Le gouvernement tchadien a fermement réfuté les allégations des Nations unies concernant la mort de civils lors d’opérations aériennes menées contre le groupe terroriste Boko Haram dans la région du Lac Tchad. Lors d’une conférence de presse tenue ce jeudi 14 mai, les autorités tchadiennes ont exigé des preuves et se sont déclarées prêtes à accueillir une mission d’enquête indépendante.
Plus tôt, l’ONU avait rapporté, le dimanche précédent, que des frappes aériennes, attribuées aux forces nigérianes et à l’Armée tchadienne, auraient causé la mort d’une centaine de civils dans le nord-est du Nigeria et au Tchad. Certaines de ces opérations visaient spécifiquement Boko Haram, et l’organisation internationale avait alors appelé à l’ouverture d’une investigation approfondie.
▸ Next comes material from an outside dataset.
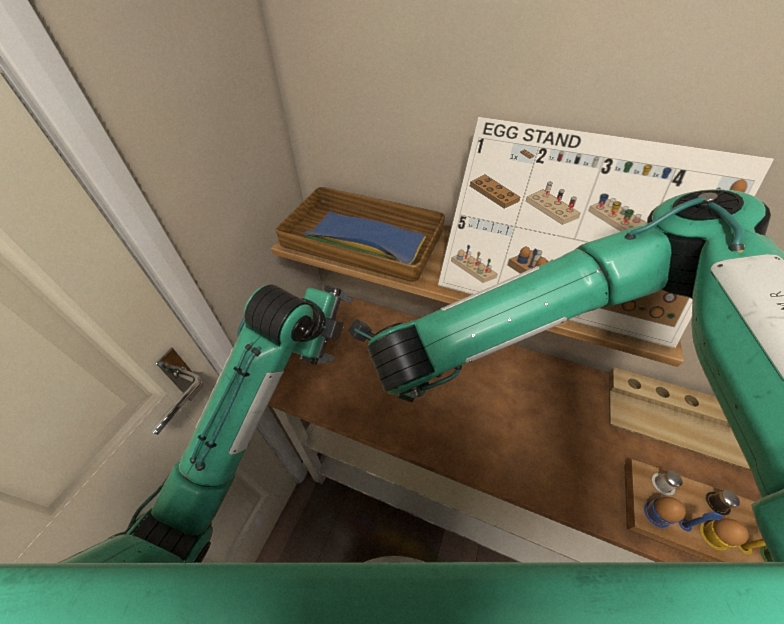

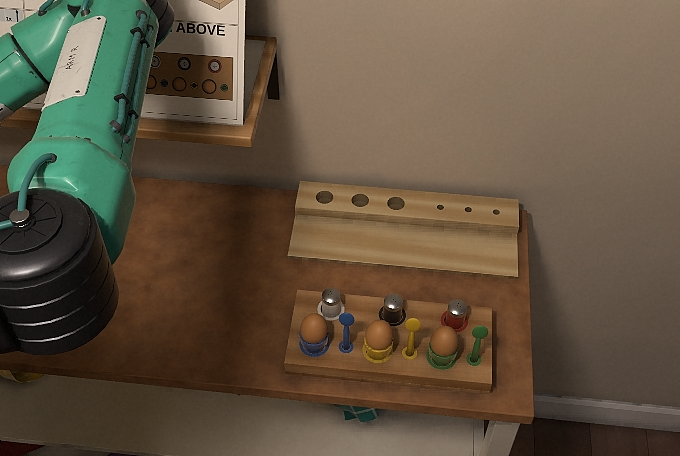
Pour Gassim Chérif Mahamat, ministre de la Communication et porte-parole du gouvernement, ces allégations sont infondées. « Nous accueillons ces déclarations avec stupéfaction. De telles accusations, d’une gravité certaine, visent à discréditer l’Armée tchadienne, pourtant en première ligne dans la lutte acharnée contre le terrorisme, que ce soit au Sahel ou dans le bassin du Lac Tchad. Il s’agit d’une armée professionnelle dont l’efficacité n’est plus à prouver », a-t-il affirmé.
Le ministre a précisé qu’aucune présence civile, pas même de pêcheurs, n’avait été identifiée dans les zones ciblées par l’aviation tchadienne. « À ce jour, aucune preuve tangible ne vient étayer ces accusations », a-t-il ajouté, soulignant que N’Djamena est disposée à « conduire ses propres investigations et à convier les Nations unies ou toute autre entité internationale à se rendre sur le terrain pour mener des enquêtes en toute indépendance ».
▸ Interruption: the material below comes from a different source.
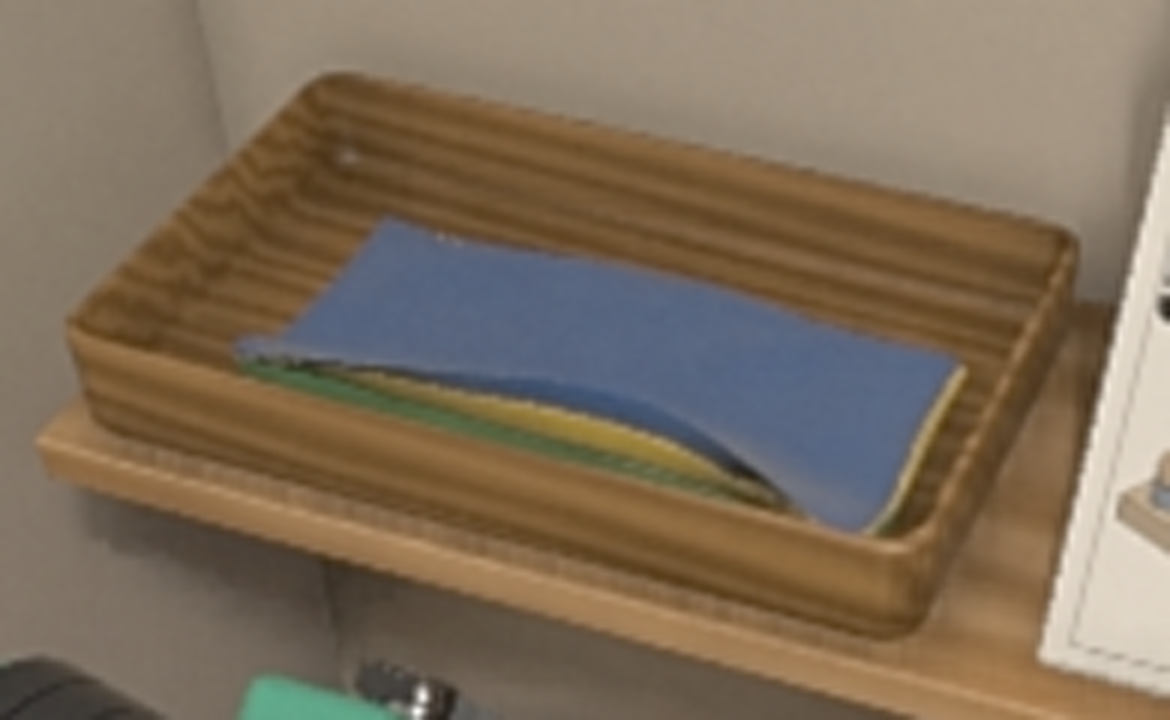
Le porte-parole a tenu à rappeler que l’état d’urgence en vigueur dans la région a pour objectif primordial de garantir la sécurité et le bien-être des populations locales. L’Armée et les services de sécurité y sont déployés de manière permanente pour assurer cette mission.
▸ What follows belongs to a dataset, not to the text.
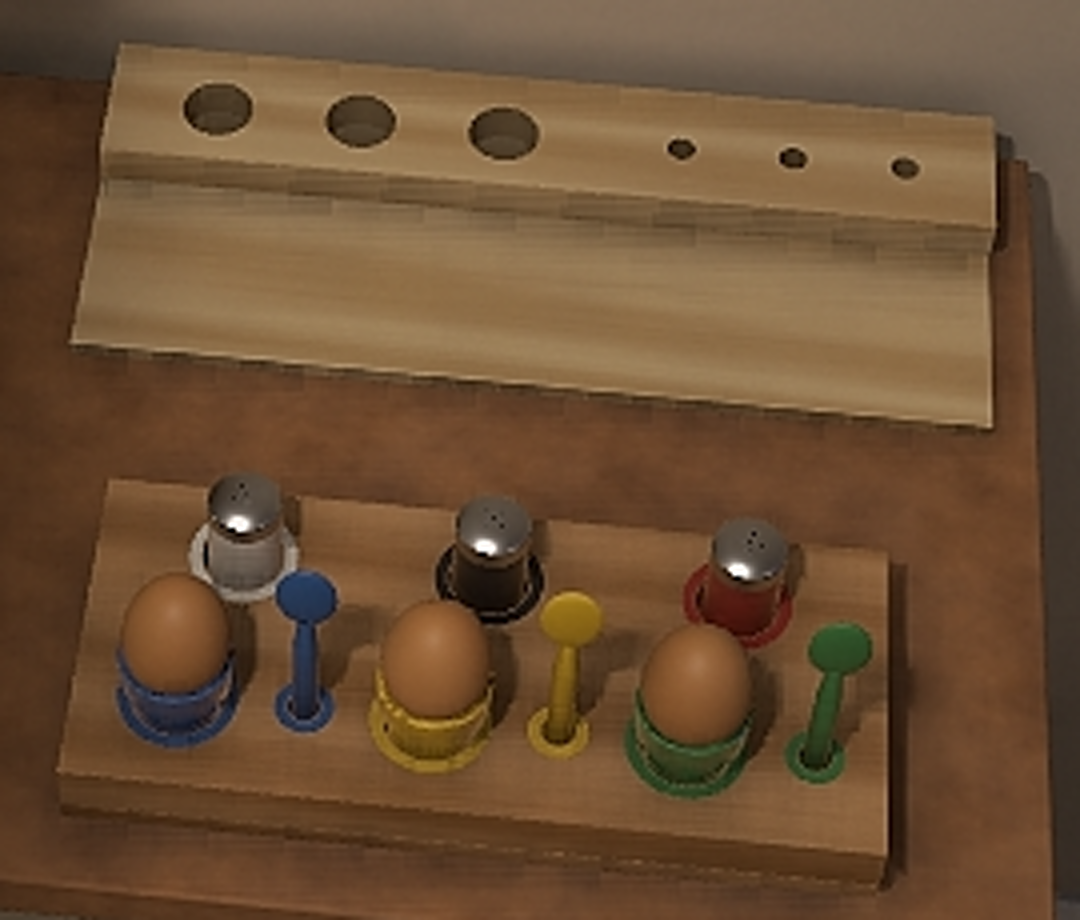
Il a également mis en lumière l’approche multidimensionnelle de la lutte contre Boko Haram, reposant sur deux piliers essentiels : l’aspect sécuritaire et le volet socio-économique. D’après ses déclarations, l’État a consenti des investissements considérables dans cette zone afin de contrer l’endoctrinement, souvent exacerbé par la pauvreté et le manque criant d’infrastructures.
« Le Tchad paie un lourd tribut, tant par sa population que par son Armée, constamment mobilisée », a martelé Gassim Chérif Mahamat. Il a rappelé que le pays n’est pas le seul État riverain du Lac Tchad et qu’il entretient une coopération étroite avec le Nigeria dans le cadre de la lutte contre l’organisation Boko Haram.
Les 4 et 6 mai derniers, le groupe jihadiste avait attaqué des positions de l’Armée tchadienne, occasionnant plusieurs pertes humaines et des blessés. Pour N’Djamena, la responsabilité des violences incombe clairement à Boko Haram, et non aux forces armées tchadiennes.